Overall Equipment Effectiveness (OEE) is a key performance indicator that is commonly used in Total Productive Maintenance (TPM) programs. OEE is a metric that is used to measure the effectiveness of a manufacturing process by looking at the availability, performance, and quality of the equipment.
The concept of OEE was first introduced in the 1960s as a way to measure the effectiveness of the equipment in the manufacturing process. Since then, it has become an important metric for companies that are looking to improve their manufacturing processes and increase their productivity.
The formula for calculating OEE is as follows:
OEE = Availability x Performance x Quality
Availability refers to the amount of time that the equipment is available for production. This includes both planned downtime, such as maintenance and changeovers, and unplanned downtime, such as breakdowns and stoppages.
Performance refers to the speed at which the equipment is operating. This is measured by comparing the actual cycle time to the theoretical cycle time.
Quality refers to the number of good parts that are produced by the equipment. This is measured by comparing the number of good parts to the total number of parts that are produced.
By using OEE, companies can identify the areas of their manufacturing process that are causing downtime and inefficiencies. This allows them to focus their efforts on improving these areas and increasing overall equipment effectiveness. For example, if the availability of the equipment is low, the company may decide to focus on reducing downtime through preventative maintenance or by improving the efficiency of changeovers.
One of the key benefits of OEE is that it provides a clear and measurable way of evaluating the effectiveness of the manufacturing process. This allows companies to set targets for improvement and track their progress over time. OEE can also be used to compare the effectiveness of different equipment or processes, which can help companies to make informed decisions about investments in new equipment or process improvements.

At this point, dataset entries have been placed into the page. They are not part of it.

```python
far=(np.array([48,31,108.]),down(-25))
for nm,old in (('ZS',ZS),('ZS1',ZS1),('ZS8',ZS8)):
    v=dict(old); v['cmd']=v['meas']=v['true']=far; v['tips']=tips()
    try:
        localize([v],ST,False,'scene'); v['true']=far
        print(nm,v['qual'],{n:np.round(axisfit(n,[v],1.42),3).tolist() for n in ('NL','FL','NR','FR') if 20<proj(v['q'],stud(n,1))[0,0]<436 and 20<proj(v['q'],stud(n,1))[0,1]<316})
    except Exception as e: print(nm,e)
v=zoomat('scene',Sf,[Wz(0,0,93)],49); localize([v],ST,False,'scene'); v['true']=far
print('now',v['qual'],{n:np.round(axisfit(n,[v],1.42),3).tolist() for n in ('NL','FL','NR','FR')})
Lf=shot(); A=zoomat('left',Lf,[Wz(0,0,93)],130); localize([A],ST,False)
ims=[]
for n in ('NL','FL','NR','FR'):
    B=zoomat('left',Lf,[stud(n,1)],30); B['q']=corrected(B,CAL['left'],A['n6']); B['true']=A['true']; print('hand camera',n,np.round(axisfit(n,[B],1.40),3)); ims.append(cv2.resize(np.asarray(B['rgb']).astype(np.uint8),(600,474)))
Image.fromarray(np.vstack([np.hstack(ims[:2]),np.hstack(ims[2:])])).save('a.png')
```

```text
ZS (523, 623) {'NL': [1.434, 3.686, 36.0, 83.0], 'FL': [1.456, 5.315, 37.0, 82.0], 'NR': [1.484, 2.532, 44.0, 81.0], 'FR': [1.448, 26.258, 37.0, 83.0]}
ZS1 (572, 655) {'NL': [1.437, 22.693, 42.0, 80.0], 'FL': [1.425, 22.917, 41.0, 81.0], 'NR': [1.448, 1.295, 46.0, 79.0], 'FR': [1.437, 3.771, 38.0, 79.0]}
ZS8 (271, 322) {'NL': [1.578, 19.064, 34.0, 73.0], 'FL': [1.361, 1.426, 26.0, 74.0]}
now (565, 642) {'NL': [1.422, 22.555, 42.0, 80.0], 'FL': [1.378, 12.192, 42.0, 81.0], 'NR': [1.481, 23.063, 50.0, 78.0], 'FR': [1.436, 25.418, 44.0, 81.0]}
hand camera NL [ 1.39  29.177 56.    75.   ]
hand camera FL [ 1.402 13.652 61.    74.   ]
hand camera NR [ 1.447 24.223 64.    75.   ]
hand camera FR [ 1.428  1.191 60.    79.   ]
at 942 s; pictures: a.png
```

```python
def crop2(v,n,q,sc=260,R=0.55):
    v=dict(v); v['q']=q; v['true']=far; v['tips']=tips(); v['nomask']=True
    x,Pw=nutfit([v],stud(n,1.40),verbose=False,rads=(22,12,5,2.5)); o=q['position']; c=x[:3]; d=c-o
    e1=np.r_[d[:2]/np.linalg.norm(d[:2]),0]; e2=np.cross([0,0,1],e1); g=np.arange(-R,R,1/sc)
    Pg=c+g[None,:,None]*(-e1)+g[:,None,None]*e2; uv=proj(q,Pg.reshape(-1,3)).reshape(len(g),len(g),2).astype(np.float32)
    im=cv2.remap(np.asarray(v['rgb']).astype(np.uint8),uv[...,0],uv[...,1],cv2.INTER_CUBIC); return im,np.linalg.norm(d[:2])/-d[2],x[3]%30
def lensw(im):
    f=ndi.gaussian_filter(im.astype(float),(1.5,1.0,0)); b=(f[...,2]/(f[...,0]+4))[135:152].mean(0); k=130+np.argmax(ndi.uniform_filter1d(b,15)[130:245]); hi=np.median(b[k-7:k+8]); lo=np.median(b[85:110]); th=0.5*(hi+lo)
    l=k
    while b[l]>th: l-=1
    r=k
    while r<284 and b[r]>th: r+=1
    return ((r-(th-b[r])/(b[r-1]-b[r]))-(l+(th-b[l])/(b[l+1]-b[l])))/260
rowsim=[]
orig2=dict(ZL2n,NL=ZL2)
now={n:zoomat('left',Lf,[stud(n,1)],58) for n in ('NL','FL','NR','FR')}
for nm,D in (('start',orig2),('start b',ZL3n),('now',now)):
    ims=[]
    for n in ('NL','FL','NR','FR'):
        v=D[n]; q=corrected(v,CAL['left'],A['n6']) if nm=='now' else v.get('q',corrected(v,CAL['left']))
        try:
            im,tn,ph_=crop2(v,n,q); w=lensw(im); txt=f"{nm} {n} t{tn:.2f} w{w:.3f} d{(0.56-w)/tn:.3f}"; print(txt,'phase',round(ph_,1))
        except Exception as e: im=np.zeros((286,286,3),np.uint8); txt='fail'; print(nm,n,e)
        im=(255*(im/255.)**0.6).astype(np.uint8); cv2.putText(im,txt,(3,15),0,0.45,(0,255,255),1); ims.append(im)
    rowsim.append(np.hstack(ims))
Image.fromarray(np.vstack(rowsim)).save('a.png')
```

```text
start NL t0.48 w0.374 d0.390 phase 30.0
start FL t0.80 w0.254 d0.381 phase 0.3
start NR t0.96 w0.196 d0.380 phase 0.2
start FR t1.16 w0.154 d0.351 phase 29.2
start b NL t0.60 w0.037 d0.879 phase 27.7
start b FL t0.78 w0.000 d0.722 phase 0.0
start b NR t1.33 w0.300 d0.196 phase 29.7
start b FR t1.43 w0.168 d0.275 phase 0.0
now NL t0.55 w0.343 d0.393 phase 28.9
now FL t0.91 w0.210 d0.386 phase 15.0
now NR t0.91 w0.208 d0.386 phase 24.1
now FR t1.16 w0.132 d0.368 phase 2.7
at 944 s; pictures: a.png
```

In addition to providing a metric for measuring the effectiveness of the manufacturing process, OEE is also a powerful tool for engaging employees in the improvement process. By involving employees in the collection and analysis of OEE data, companies can create a culture of continuous improvement and empower employees to take ownership of their equipment and processes.
Thus OEE is a powerful tool for improving the effectiveness of the manufacturing process. By using OEE to identify areas of improvement, companies can reduce downtime, increase productivity, and improve the quality of their products. OEE is an essential metric for companies that are looking to implement a Total Productive Maintenance program and achieve world-class manufacturing performance.
Example of OEE calculation
Let’s consider an example of how to calculate OEE for a hypothetical manufacturing process.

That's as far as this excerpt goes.